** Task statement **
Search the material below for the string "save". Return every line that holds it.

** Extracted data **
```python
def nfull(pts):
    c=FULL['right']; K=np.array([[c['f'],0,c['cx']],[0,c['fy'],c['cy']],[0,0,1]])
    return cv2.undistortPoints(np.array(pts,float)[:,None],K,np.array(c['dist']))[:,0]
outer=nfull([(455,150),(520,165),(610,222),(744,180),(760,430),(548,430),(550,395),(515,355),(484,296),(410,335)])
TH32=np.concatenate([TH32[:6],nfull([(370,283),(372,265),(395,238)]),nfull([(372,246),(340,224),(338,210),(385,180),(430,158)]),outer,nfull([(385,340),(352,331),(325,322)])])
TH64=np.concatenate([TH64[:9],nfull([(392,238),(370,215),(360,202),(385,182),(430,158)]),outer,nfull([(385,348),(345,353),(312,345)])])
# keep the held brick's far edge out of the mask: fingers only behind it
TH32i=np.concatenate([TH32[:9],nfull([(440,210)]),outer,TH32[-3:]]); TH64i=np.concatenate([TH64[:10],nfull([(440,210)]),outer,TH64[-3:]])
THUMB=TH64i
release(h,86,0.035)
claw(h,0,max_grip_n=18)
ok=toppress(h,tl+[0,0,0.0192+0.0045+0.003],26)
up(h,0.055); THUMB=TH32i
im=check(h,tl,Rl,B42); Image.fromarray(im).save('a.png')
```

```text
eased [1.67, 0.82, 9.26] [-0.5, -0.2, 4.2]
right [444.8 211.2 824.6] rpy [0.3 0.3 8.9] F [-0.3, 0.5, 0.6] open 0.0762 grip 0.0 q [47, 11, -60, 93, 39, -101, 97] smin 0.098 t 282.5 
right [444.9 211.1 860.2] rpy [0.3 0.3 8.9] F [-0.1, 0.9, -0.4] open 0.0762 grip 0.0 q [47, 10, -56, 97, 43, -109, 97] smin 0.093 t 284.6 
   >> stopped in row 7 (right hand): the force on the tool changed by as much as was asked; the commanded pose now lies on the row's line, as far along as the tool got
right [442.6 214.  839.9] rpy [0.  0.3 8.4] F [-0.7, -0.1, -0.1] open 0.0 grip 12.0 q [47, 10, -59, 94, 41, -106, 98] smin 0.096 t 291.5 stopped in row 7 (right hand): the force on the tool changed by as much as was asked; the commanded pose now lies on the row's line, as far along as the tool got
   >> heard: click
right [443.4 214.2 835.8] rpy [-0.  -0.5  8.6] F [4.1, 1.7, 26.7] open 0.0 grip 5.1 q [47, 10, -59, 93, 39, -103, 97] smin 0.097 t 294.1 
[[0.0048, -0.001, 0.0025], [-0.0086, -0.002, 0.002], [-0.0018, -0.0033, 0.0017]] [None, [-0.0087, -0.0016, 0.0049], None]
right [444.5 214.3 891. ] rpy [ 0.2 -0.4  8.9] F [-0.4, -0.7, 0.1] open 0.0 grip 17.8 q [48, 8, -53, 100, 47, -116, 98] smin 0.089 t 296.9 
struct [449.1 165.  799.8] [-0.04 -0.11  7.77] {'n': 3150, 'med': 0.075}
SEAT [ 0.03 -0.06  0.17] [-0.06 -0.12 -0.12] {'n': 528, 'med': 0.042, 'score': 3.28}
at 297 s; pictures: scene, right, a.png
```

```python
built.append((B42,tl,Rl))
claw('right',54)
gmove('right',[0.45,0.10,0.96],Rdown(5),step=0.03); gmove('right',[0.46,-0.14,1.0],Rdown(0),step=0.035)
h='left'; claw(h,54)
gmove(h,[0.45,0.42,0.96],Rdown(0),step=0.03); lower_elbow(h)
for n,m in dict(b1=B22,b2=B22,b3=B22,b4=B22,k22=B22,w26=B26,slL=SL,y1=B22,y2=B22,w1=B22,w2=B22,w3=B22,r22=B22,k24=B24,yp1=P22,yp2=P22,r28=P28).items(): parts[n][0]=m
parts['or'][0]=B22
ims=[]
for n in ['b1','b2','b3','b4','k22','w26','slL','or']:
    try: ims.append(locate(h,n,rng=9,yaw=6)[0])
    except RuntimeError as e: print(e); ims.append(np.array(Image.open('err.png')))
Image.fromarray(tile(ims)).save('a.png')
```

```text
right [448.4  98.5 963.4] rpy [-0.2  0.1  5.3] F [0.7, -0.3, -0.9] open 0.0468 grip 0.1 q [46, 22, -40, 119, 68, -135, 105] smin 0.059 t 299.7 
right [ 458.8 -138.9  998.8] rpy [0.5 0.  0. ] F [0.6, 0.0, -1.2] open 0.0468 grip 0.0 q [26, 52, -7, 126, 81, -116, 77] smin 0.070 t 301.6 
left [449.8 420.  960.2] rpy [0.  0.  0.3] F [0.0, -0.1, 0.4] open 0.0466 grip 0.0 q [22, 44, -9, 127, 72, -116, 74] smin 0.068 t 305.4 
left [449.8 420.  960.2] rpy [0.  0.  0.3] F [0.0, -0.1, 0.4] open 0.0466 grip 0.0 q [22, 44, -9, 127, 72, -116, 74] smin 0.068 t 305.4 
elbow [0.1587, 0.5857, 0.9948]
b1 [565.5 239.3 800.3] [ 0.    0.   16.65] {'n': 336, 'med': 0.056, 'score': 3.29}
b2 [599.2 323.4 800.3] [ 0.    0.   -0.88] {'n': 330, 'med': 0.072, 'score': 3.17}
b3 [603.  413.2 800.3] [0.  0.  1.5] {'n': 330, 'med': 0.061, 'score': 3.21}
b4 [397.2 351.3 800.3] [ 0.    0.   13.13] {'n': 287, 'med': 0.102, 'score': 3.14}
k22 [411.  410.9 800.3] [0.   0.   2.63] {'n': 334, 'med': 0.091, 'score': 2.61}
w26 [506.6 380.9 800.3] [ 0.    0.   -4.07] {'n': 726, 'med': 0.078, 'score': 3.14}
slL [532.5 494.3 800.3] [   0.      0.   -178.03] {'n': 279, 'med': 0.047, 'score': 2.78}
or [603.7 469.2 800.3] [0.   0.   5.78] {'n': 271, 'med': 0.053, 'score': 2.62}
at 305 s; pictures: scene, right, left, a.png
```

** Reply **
im=check(h,tl,Rl,B42); Image.fromarray(im).save('a.png')
Image.fromarray(tile(ims)).save('a.png')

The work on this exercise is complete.